Bref Larcenet........ne prouve rien....juste il raconte une histoire
Alors ....ouvrez les yeux !!!!
Bien
à vous
----- un petit tour d'horizon !!!!
résumé :Le père de marco est mort ...et apres ! ( tome 3)
Mon père est mort...
je fais des crises d'angoisses ...
j'ai fait des crises d'angoisses...
ma femme est vétérinaire..
on a tué mon chat...
j'ai travaillé sur des chantiers navals...
je suis photographe
J'ai la diarrhée quand je suis stressé...
j'ai un mentor qui fut bourreau...
ma femme veut des enfants..
je vois un psy...
Je m'appelle Marco...
J'en passe et des meilleures
le problème ( enfin l'un des problèmes ) avec la série des "combats ordinaire" c'est son lectorat.Sous le choc d'une lecture fascinante ( au vu de la qualité des albums !) le lecteur a tendance à tomber dans le jugement ( combien on trouvait le deuxième moins bon que le premier ...parce que moins profond, moins fort tout ça toutça !!!) et surtout dans l'identification fanatique.
Que l'oeuvre ( c'en est une !) de larcenet propose une vision originale et magistrale des problèmes du quotidien, que cela fasse sens et résonne dans la vie de chacun, c'est une chose.Reste que la transformation en fait de société..en est une autre...bien plus perverse celle-ci.
En effet, ceux qui n'aiment pas Larcenet lui reproche un certain "populisme".A croire qu'ils confondent auteur de BD et tribun.A croire surtout qu'ils assimilent à la va vite les prises de parole d'un homme et le contenu de son oeuvre ( assimilation assez idiote j'en conviens...mais que voulez-vous..le gout du pouvoir n'a pas encore trouvé ses limites ). Larcenet n'est pas un porte drapeau, il ne milite pas pour son parti, il ne cherche pas particulièrement les honneurs ou à se faire mousser ( quoique ?!)..il est juste un auteur de BD populaire.
Or rappelons le : la BD, le manga sont des arts populaire ( ce qui ne veut pas dire sans exigences, bien au contraire !).
Et le populaire ne se dilue pas obligatoirement dans le divertissement n'en déplaise aux amateurs de films pop corn et de "culture TV".
Du coup, ce troisieme tome du combat ordinaire est perçu par nombre de lecteurs comme l'énième campagne de communication d'au auteur désabusé et porté sur l'argent, jouant qui plus est sur la fibre sentimentale de ses lecteurs .
De lautre coté du grand fossé, nous avons : les serviles, les rampants, les pauvres doudous malheureux, attendant le C.O comme la manifestation parfaite de leur raison d'etre fétichiste.
Ceux qui n'ont de cesse de jouer au jeu des sept erreurs entre la vie fictionnelle de Marco et leurs propres tourments existenciels...comme c'est touchant .
Trop meme, tant de mièvrerie ça finit par attacher, par ne plus se décoller .Pire que tout, à force de parler de "lui"le lecteur oublie de parler de l'album, il l'enterre sous son propre pathos.
--Elle est belle l'alternative : le cout médiatique , et économique ou la foi aveugle.
Le pire ? et bien les deux camps se rejoignent en coeur, pour nous dire qu'en creux de cette série ...on retrouve ni plus nio moins que l'autobiographie de l'auteur...c'est beau...creux et stupide ...mais beau.
alors: Oui! en tant que lecteur, des pans de ma vie (entier ou non là n'est pas la question!) se reflète plus ou moins bien ( ça dépend du courant, et des pierres !) dans cette série.Oui cela "décale" ma lecture.Non, y'a pas de pataquès...tant mieux pour moi, et tant pis pour les autres.
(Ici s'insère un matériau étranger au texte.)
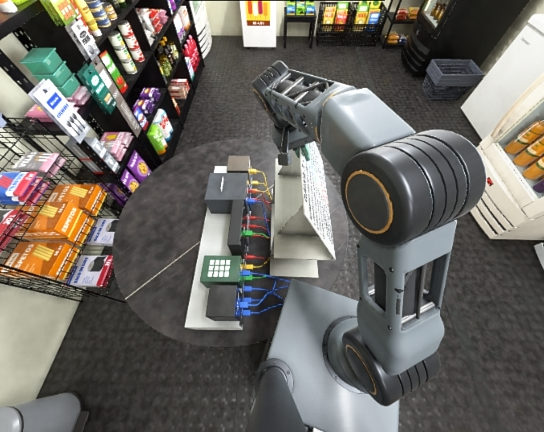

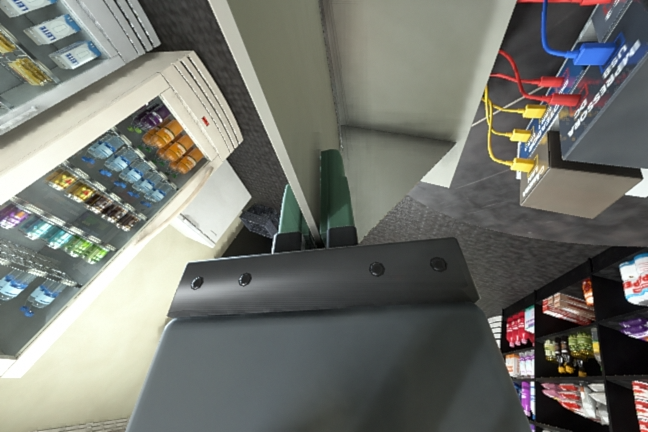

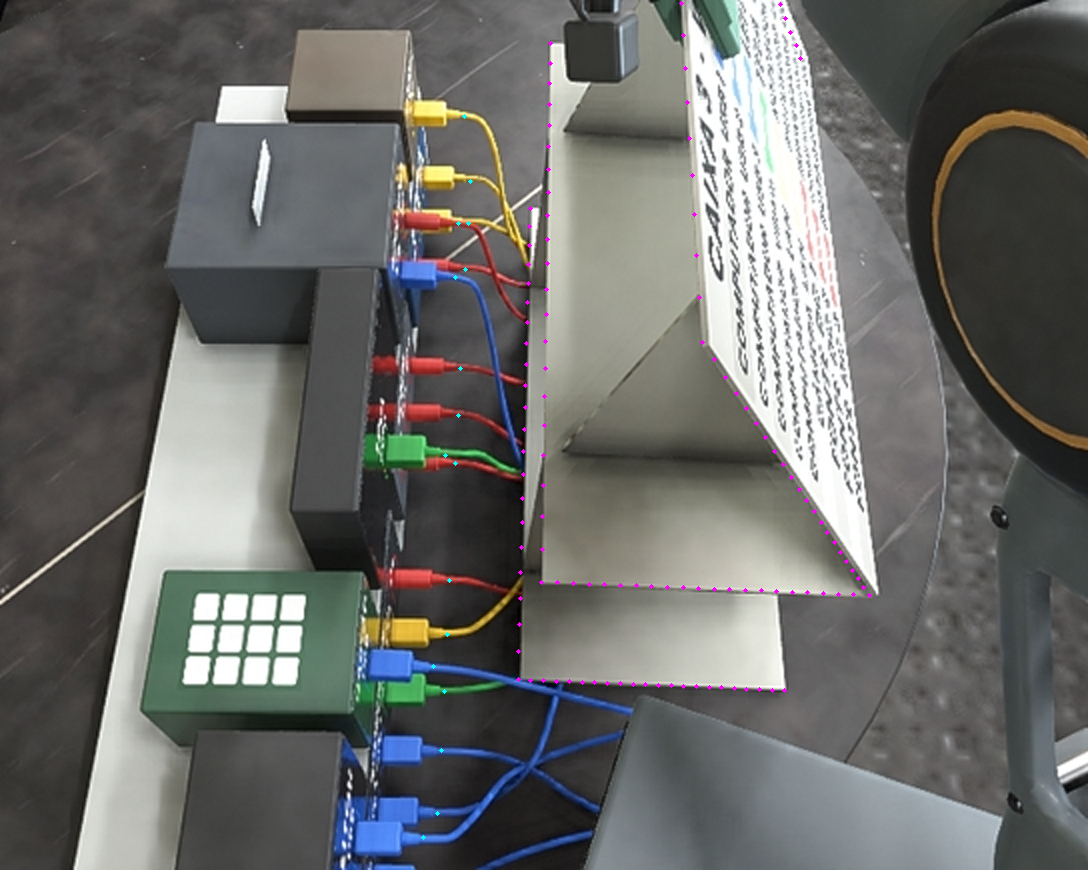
Le bilan de ma vie , de mes expèriences, de mes tourments, amours, de mon parcours, de mes impairs, de mes décisions, de mes haines, de mes plaisirs...tout cela n'a pas besoin de larcenet .Et renon, percevoir une image déformé et passagère de ma propre existence au coin d'une case de cette série, ne fait pas pour moi de Larcenet un bon auteur .
A ce compte c'est bien simple
Tous les gamins abrutis ( j'en fus et j'en suis toujours !) écoutant Dorothé en boucle tomberait dans une nostalgie molle et pathétique, réclamant le retour de "pas de pitié pour les croissants".Nous aurions droit à une génération entière de décerveler du bulbe ravi d'avoir comme référent culturel les héros de la télé réalité...les émotions faciles.
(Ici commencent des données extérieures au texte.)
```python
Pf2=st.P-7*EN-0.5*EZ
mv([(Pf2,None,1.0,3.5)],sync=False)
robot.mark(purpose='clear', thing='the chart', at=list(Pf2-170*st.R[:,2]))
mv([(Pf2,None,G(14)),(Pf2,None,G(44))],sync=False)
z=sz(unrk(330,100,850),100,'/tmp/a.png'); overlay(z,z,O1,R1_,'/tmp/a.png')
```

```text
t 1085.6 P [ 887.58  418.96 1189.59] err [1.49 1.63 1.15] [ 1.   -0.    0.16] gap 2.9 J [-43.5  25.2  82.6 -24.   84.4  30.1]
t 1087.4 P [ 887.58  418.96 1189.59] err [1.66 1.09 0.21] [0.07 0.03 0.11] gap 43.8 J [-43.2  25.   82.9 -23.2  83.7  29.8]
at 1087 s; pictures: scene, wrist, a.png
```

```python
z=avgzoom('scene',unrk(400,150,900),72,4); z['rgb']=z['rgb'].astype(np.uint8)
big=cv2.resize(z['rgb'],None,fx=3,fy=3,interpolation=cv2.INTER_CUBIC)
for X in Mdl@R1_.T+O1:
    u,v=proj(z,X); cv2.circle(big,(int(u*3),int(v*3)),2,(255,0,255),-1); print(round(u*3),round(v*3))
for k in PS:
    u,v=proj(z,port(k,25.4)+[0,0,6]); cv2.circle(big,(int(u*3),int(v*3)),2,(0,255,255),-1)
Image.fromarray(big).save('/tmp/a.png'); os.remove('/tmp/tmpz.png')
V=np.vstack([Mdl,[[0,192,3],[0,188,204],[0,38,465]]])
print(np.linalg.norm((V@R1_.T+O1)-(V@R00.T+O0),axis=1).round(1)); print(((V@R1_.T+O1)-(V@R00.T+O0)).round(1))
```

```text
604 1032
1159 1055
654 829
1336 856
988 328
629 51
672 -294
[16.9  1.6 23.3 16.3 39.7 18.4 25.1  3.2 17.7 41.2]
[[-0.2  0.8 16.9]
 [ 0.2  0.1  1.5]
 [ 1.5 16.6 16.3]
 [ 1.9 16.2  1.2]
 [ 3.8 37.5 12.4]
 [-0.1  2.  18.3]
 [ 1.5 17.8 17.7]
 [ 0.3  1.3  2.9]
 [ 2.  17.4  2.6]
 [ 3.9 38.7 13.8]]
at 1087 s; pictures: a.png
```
Ou pire,à des robots vides croyant que l'underground et la révolte ( sans parler du mal etre !) se niche...j'sais pas...
On me fait savoir qu'effectivement les bambins sont tombés aussi bas que ça...heureux les simples d'esprits !!!
Bref ...revenons à nos moutons avant de nous suicider !
Le "bon" dans cette série
c'est son histoire
son ecriture.
Au-dela du suivi de l'histoire, du changement de ton, d'une certaine symbolique ( 3 est un nombre de changement !)
Il faut bien s'apercevoir que nous avons affaire à un récit, à une fiction.
Evidemment, il serait absurde d'en exclure les pans autobiographique. Reste que ces derniers, quelques soit leur importances, sont du domaines de l'intime .Les questions choisis et leurs angles d'attaques, montrent le souci qu'a l'auteur du partage .Au moment , ou il choisit d'exprimer au sein d'un art précis, suivant une histoire précise, des émotions précises...Larcenet fait acte d'ecriture.
Il rend compte d'émotions et de sentiments.
S'il réussit son "job", le lecteur doit recevoir un upercut à l'estomac, chancelant sous la justesse du propos, en digérer l'impact et en ressortir grandit ( enfin pas troop quand meme !)
Là l'album fera sens, si c'est pour entamer une psychanalyse en venant pleurnicher dans le girond de l'auteur...passer votre chemin.
Le combat ordinaire n'est pas écrit suivant une logique scolaire
c'est-à-dire:
Vous savez, vous etiez petit(e) votre proof vous donnez à lire un texte et à faire les kwessions sur le dit texte.
Au hasard prenons: "le dormeur du val" ( de ce cher Arthur, roi d'albion, pour les plus incultes d'entre vous !).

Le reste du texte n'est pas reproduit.